Em entrevistas ao The Jerusalem Post , familiares de quatro vítimas detalharam casos de execuções secretas, desaparecimentos forçados e assassinatos durante protestos, descrevendo como o regime sistematicamente retém informações, nega o devido processo legal e, em alguns casos, se recusa a devolver os corpos para sepultamento.
A violenta repressão de protestos pela República Islâmica tem atraído repetidamente condenação internacional, desde o Movimento Verde em 2009 até as manifestações Mulheres, Vida e Liberdade em 2022. 

Mais recentemente, a repressão do regime em janeiro atraiu a atenção global, com grupos de direitos humanos relatando que dezenas de milhares de pessoas foram mortas nas ruas pelas forças de segurança durante manifestações contra a crise econômica do país.

Contudo, o uso da força contra a dissidência não é novidade; tem sido uma ferramenta central de controle desde a Revolução Islâmica de 1979. Com milhares de pessoas presas, mantidas em prisões secretas e assassinadas pela Guarda Revolucionária Islâmica, a verdadeira dimensão das atrocidades de Teerã talvez nunca seja conhecida.

A Anistia Internacional, a Human Rights Watch, as Nações Unidas e inúmeras outras organizações humanitárias alertaram para a violação sistemática dos direitos humanos pelo regime, que atinge o ápice sempre que o povo iraniano exige mudanças.
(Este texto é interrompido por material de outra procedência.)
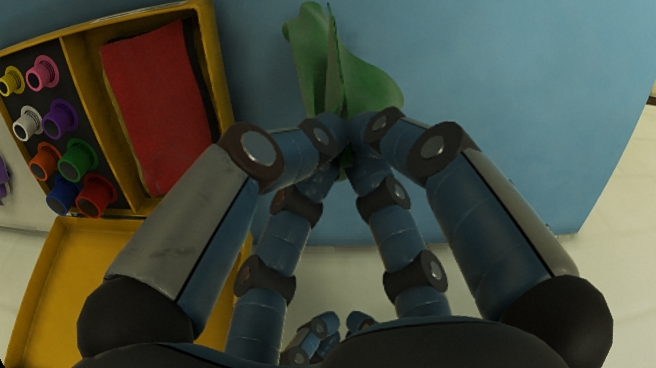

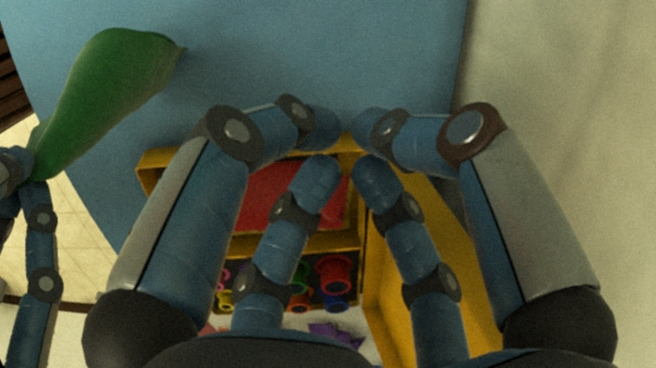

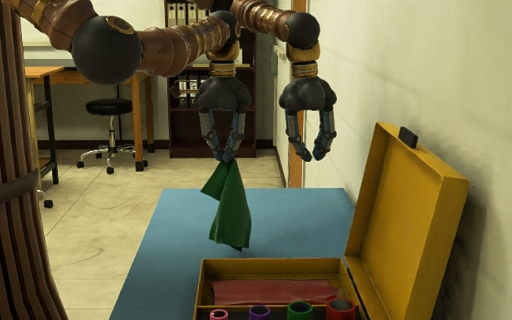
Farhad Abdullapour é um dos muitos que mantêm viva a memória de seu irmão Hedayat. Ele conversou com o Post do Iraque com um tradutor de IA, já que falar com a mídia israelense poderia colocar sua vida em risco, mas recusou a oferta de anonimato, assim como todos os outros que falaram com o Post . Os dois cresceram na província de Urmia, embora Abdullapour tenha sido forçado a sair em 2017 após repetidos assédios da Guarda Revolucionária. Uma prisão pelo crime de revolução contra o Estado o obrigou a fugir para o Iraque, enquanto seu irmão permanecia na prisão.

 

MENSAGEM FINAL. Hedayat Abdullapour na prisão antes de sua execução, segurando uma placa prometendo dar a vida pela liberdade. (crédito: Cortesia de Farhad Abdullapour).

 

Ao relembrar a última vez que viu Hedayat, Abdullapour disse que o estado mental de seu irmão era precário, abalado pelas incontáveis ​​horas de tortura que sofreu na prisão central de Urmia, na província do Azerbaijão Ocidental.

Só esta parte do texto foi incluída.